DE102022204905B3 - Submarine with two inverters on the traction motor - Google Patents

Abstract

1. Submarine (10) with a battery (20), an on-board electrical system (60) and a traction motor (30), the battery (20) being electrically connected to the on-board electrical system (60), the traction motor (30) having a first Inverter (40) is connected to the on-board electrical system (60), a second inverter (50) being arranged between the on-board electrical system (60) and the first inverter (40), characterized in that the submarine (10) has a first bridging switch (80 ) for bridging the second converter (50), the first bridging switch (80) being suitable for conducting the electrical energy through the second converter (50) when the battery (20) has a small remaining charge and the traction motor (30) has a high power requirement, and wherein the first bridging switch (80) is suitable for directing the electrical energy past the second converter (50) when the battery (20) has a high remaining charge and/or the traction motor (30) has a low power requirement.

Description

The invention relates to a submarine with a direct current on-board electrical system powered by at least one battery and a traction motor, with not just one but two converters connected in series being arranged between the on-board electrical system and the traction motor.
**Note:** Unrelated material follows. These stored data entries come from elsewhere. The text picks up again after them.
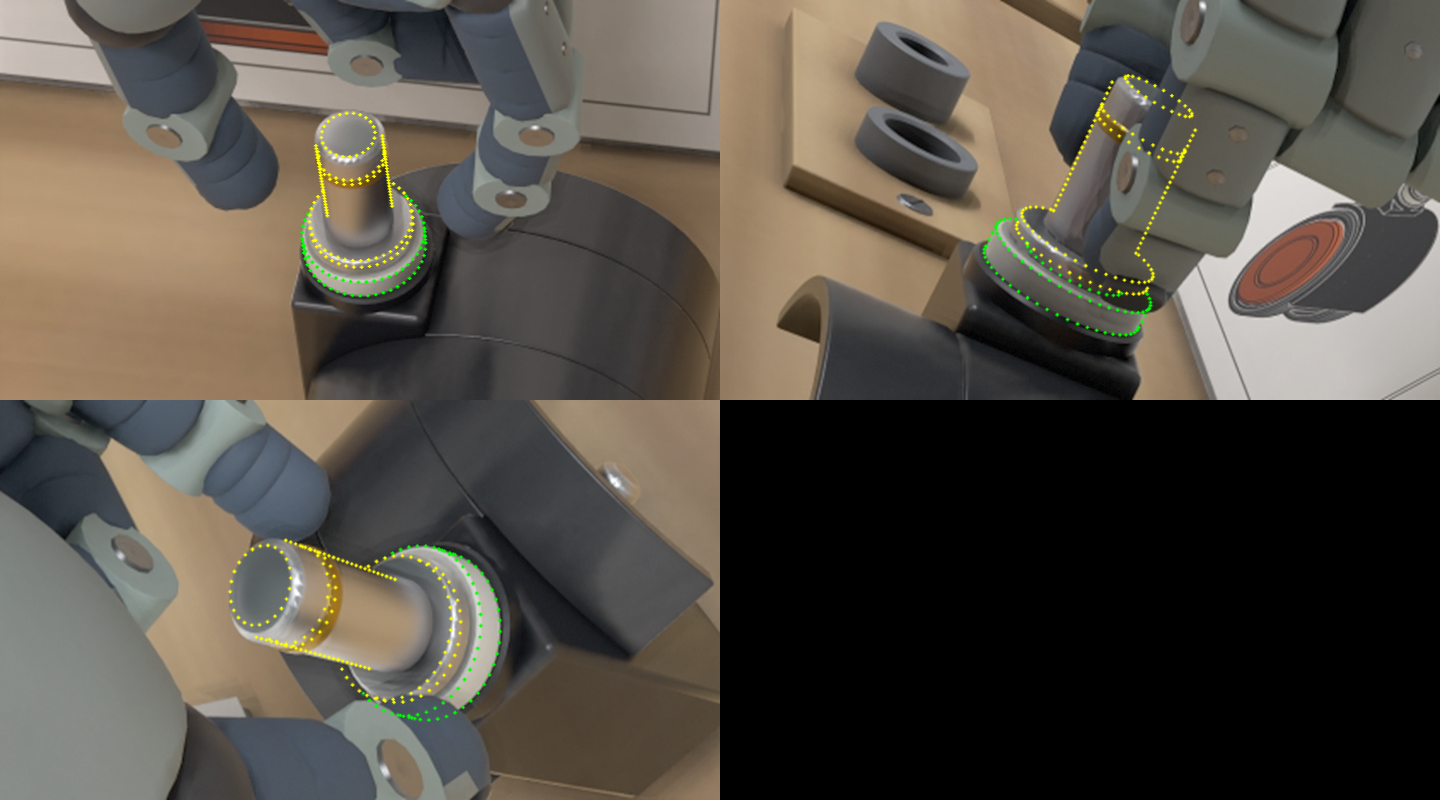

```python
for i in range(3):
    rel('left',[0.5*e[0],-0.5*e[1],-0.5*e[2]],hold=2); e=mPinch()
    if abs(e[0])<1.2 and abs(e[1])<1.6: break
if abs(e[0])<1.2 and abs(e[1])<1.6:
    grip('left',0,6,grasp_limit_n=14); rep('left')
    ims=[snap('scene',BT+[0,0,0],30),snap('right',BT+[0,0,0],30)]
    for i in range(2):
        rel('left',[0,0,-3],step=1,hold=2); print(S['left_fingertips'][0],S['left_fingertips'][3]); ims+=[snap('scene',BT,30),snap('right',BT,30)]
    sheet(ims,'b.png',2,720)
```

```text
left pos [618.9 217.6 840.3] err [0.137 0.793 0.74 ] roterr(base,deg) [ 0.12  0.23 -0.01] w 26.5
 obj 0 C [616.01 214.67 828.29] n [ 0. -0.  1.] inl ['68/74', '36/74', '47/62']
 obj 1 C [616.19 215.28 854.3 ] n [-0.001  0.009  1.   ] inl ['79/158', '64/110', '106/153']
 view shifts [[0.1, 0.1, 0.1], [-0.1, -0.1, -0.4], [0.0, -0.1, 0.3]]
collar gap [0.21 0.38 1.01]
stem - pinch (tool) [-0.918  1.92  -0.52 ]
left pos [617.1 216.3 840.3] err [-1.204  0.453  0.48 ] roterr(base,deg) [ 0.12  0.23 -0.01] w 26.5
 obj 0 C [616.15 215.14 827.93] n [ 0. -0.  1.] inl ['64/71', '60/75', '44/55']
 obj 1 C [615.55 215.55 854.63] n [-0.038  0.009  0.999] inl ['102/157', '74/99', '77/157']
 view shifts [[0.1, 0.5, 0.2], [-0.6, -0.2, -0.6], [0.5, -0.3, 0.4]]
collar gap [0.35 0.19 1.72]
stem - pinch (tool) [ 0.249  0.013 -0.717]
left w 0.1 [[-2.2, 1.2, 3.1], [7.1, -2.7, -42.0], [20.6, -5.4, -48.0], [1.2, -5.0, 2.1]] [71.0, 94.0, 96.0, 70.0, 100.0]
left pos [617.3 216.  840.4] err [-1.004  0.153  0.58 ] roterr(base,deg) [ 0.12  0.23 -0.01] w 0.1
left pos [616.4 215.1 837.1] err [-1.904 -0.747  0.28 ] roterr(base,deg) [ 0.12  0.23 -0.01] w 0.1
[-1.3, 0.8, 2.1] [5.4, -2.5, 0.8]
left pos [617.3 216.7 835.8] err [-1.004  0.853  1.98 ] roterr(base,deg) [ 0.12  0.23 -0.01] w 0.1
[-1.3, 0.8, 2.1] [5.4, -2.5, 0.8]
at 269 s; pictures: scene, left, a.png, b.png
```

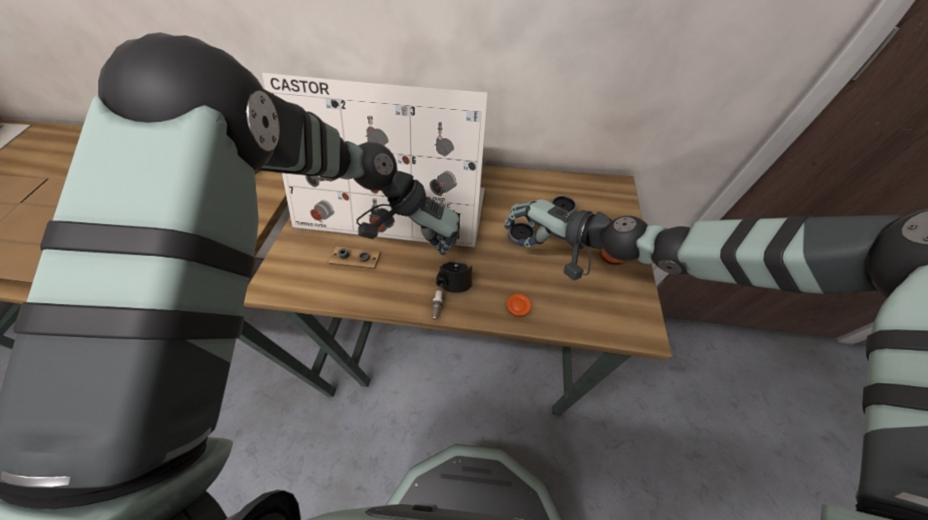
One requirement for submarines is speed. Voltage is necessary so that the propeller motor can deliver a high speed. The torque, on the other hand, depends on the current flow. This means that both the maximum voltage and the maximum current are required to travel at the highest speed. Another point is that with a battery - lead accumulators are still the most common technology in submarines - the voltage depends heavily on the state of charge and the load on the battery. The lower the state of charge, the lower the output voltage of a battery. Furthermore, the maximum voltage of a battery, with the exception of charging mode, can only be achieved without current; at higher currents the voltage drops. In order for a submarine to be able to travel at the required speed, it must be able to be achieved across all charge states of the battery up to the remaining charge still available in the battery. This in turn means that the converter in front of the traction motor is designed in such a way that the maximum current flows when the battery is practically empty, i.e. at the lowest voltage. However, the normal operation of a submarine is that the battery usually has a higher state of charge, and as a result a higher voltage, and only low power is needed because the speed is lower. Therefore, the converter in particular is oversized for the majority of the time it is used.
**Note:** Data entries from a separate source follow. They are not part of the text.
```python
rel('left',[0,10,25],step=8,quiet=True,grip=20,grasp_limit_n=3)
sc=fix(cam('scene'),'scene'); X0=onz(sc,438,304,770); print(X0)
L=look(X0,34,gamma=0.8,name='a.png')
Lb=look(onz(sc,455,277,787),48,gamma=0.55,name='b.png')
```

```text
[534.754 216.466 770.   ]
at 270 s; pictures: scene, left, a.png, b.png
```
From the DE 10 2019 131 085 A1 a method for operating an electrical circuit, an electrical circuit and a motor vehicle is known.
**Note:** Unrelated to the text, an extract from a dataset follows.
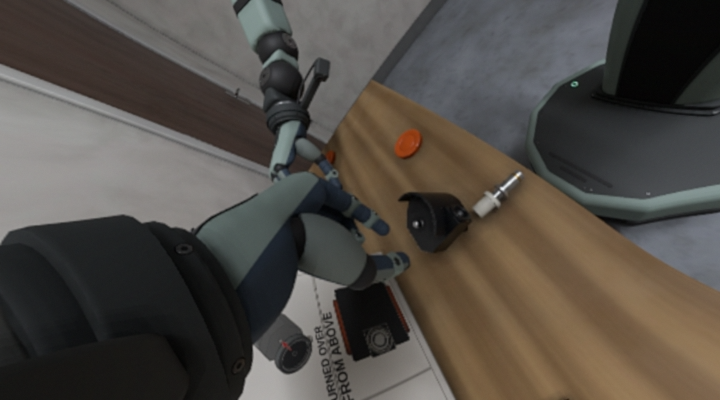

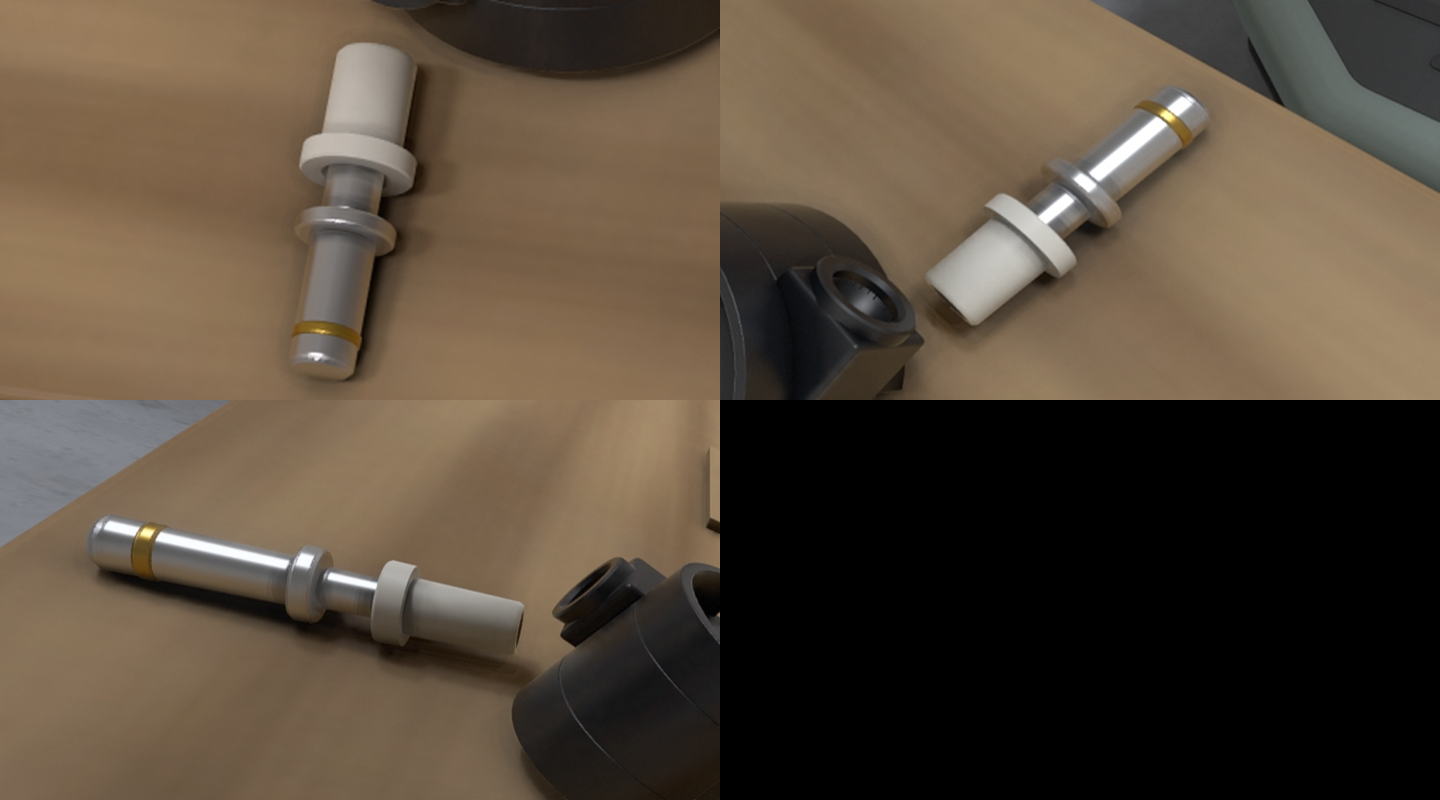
From the US 2019 / 0 168 628 A1 an electrical on-board system for charging an electrically powered vehicle is known.

From de Melo, Rodnei Regis, among others. “Interleaved Bidirectional DC-DC Converter for Electric Vehicle Applications Based on Multiple Energy Storage Devices”. Electrical Engineering, Vol. 102, No. 4, December 2020, pp. 2011-23. Springer Link, https://doi.org/10.1007/s00202-020-01009-3 corresponding electrical systems are known.

From the EP 3 078 536 A1 an energy storage system with a range extension and an energy management and control method are known.

The object of the invention is to create a system which works optimally in regular operation but is still able to achieve the required extreme values.

This task is solved by a submarine with the features specified in claim 1 and the method with the features specified in claim 5. Advantageous further developments result from the subclaims, the following description and the drawings.

The submarine according to the invention has a battery, an on-board electrical system and a traction motor. In the usual way, the battery is electrically connected to the vehicle electrical system. It is also usual for the traction motor to be connected to the vehicle electrical system via a first converter. The on-board electrical system is powered by the battery and is therefore a direct current network. The traction motor is usually an AC motor. Therefore, the first converter is usually a DC-AC converter. The motor is controlled via the first inverter, since this, for example, adjusts the voltage applied to the motor, which has a direct connection to the speed and in this or other known manner the speed of the propeller and thus the speed of the submarine is adjusted.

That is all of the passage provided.